6.

970 29 0
                                    

Leżałam w szpitalu na łóżku obok niego siedział Igor. Otworzyłam oczy i odrazu je zamknęłam po przez światło jakie wbiło mi się w oczy nie otworzyłam ich ponieważ usłyszałam głos Igora.

- Przepraszam cię za to wszytko to przezemnie. Gdyby nie to, że cię pocałowałem albo przez te zdjęcie, które dodałem nic by się nie stało.  Wiem że i tak mnie nie słyszysz ale muszę to powiedzieć na głos ja chyba coś do ciebie czuję nie wiem co ale boje się o ciebie kurewsko mocno. Nigdy nie sądziłem, że znowu to poczuje przez ten pocałunek wiem, że się w tobie zakochuje.- otworzyłam delikatnie oczy i ścisnęłam rękę Igora a ten na mnie spojrzał z lzami w oczach. Na twarzy pojawił się momentalnie uśmiech. - Ty... ty... Ty się obudziłaś.- powiedział jąkając się.

- Jak widać czemu jestem w szpitalu ?

- Uderzylas się w głowę i straciłaś przytomność.

- A na ile straciłam tą przytomność?- chłopak odwrócił wzrok od moich oczu i milczał.
- No na ile?- zapytałam ponownie.

- na Dwa tygodnie...- odparł to tłumaczyło dlaczego głowa mnie nie bolała.

- O przynajmniej nie boli mnie głowa kiedy będę mogła wyjść zawołaj lekarza czy coś.- chłopak patrzył na mnie jak na wariatkę a do pomieszczenia właśnie wszedł lekarz.

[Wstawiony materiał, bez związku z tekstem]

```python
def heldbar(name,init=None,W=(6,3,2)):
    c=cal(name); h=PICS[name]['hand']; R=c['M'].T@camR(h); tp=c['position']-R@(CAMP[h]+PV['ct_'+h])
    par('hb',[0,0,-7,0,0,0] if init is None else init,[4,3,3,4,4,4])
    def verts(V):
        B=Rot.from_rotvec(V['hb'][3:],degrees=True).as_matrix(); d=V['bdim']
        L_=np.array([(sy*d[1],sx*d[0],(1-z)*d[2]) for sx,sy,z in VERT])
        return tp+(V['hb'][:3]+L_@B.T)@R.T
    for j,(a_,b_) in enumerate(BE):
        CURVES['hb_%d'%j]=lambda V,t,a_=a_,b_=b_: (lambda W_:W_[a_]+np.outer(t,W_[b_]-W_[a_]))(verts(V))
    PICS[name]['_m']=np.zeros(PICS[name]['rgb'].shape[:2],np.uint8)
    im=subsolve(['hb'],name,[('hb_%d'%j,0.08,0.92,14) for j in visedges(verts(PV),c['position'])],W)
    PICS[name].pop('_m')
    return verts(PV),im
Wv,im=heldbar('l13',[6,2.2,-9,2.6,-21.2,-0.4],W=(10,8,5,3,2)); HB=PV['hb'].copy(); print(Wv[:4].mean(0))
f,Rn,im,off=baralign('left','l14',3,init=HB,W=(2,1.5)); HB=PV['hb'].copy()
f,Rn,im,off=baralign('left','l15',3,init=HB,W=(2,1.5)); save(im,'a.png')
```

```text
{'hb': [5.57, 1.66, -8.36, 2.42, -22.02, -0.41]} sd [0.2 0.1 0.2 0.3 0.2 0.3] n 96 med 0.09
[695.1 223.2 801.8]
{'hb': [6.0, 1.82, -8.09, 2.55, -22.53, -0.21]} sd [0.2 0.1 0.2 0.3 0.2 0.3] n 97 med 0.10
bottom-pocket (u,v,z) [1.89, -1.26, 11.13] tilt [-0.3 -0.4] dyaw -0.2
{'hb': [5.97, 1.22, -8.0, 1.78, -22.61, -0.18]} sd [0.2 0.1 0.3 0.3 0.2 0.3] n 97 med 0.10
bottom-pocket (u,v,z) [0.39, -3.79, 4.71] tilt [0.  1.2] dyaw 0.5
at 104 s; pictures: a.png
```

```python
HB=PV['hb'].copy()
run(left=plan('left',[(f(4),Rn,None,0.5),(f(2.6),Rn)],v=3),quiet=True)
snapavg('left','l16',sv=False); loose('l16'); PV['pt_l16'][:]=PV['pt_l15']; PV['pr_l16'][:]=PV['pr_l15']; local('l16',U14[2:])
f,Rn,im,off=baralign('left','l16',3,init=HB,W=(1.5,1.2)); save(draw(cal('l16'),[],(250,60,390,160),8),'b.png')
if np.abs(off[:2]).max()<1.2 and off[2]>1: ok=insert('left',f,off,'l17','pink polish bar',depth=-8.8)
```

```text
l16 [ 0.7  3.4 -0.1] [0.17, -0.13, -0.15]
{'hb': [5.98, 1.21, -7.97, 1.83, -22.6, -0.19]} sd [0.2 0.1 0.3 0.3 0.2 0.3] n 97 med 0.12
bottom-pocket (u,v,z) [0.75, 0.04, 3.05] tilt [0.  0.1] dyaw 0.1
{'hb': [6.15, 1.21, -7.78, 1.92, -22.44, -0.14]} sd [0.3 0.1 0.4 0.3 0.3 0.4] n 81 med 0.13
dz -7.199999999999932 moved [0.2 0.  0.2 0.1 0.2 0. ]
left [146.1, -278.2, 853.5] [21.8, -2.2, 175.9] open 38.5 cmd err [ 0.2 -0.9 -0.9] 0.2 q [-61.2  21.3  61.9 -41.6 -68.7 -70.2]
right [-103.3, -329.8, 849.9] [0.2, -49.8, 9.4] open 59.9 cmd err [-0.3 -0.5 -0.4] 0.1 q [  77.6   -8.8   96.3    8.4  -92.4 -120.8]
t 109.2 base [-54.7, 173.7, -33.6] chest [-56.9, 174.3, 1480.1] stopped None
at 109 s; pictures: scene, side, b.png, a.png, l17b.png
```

- O wybudziła się pani to nie możliwe. Ile palców pani widzi.- podniósł dłoń pokazując mi 3 palce w górze ale było widać też dwa palce zgjęte. Pokazał wewnętrzną stronę dłoni.

- Pięć panie doktorze.

- Oj nie dobrze źle widzi.

- Ale ja dobrze widzę.- podniosłam dłoń do góry wskazując tak jak on 3 palce.
- i ile pan widzi?

- no trzy.

- Źle spojrzy pan.- I pokazałam mu drugą dłonią dwa ostatnie zgjęte palce. Ten się zaczął śmiać.

Po kilku godzinach lekarze odprali, że to cud i mnie wypuścili. Bo czułam się jak nowo narodzona. Wracając do domu z Igorem jego autem zapytałam gdzie jest moje. Ten zapytał czy ja mam wogole auto. Przypomniało nam się, że od czasu imprezy nie wzięliśmy go spod maka. Więc ruszyliśmy tam i przesiadłam się tam żeby zabrać je.

Gdy przybyliśmy na miejsce i zparkowalismy weszliśmy do domu. Chłopaki byli w salonie i siedzieli przed telewizorem. No no naprawdę się martwią o mnie.
Chrząknełam a ci odwrócili się w moją stronę i spojrzeli zdziwieni. Ale patrzyli się tylko chwile bo po chwili rzucili mi się w ramiona.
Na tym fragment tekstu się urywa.